I was educated by Jesuits in high school and at Georgetown, and so I internalized that challenge of theirs very deeply. I came to feel that I had to scour the depths of my own heart and mind and life and I believed that doing so had both temporal and eternal consequences. This led me to discernments and discoveries about myself, but it also led me to put great (and definitely self-obsessed and maybe even un-Christian) pressure on myself to know, to quest, to understand, to apprehend truth as entirely as possible. This memoir is about a time in my life when doing all that exhausted me and broke me, and I had to learn a more patient way, a way that would leave room for unanswerable mystery, especially in my relationships with women.

The intensity of your relationship with Mara suffuses the whole book. You talk about trying to keep God and her "in fierce parallel." What does that phrase mean to you?

Prayer and sex were always the two things that called to me most deeply and they still are. But when I was in college, dating Mara, the different powers of those two forces (prayer and sex) were not something I had fully come to terms with yet, and so, out of fear, I thought of them as separate tracks inside me: fierce, parallel tracks. I feared that if the tracks ever crossed, the voltage of one would short out the other. I was thinking about both too rigidly, too clinically. Even the word "parallel" is a mathematical one, and it's wrong here, as is the idea of prayer or sex as a fixed track toward anything.

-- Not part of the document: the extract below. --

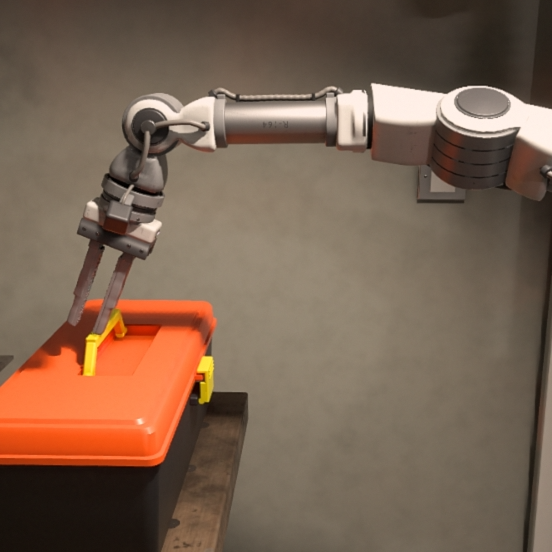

What they really both are, prayer and sex, are paths inside me, dark, winding, often inscrutable paths. They probe forward more than they lead forward (sort of like the best fiction does), and that is their nature, and I know and love that now, without fearing it.

You had a spiritual director betray your trust and behave in an inappropriate manner toward you. Do you think this hastened your leaving the Jesuit path? If this hadn't happened, do you think you still could have ended up a priest?

We can call it out: yep, a Catholic priest grabbed my ass one day, and yep, it was a big wake-up call, but not in the way you might expect. Rather than launching me on a life of fury toward the Catholic clergy (which many people who got far more taken advantage of than I did both feel and are justified in feeling), it just brought to great, immediate clarity for me the fact that women and the intimacies I'd shared with them were going to be in no uncertain terms shut down for me forever if I became a priest. There are many wonderful women in the Catholic church, but the priesthood is a boys' club, period. It is a club with a lot of magic and allure to it, but the best parts of the magic are practiced only by men.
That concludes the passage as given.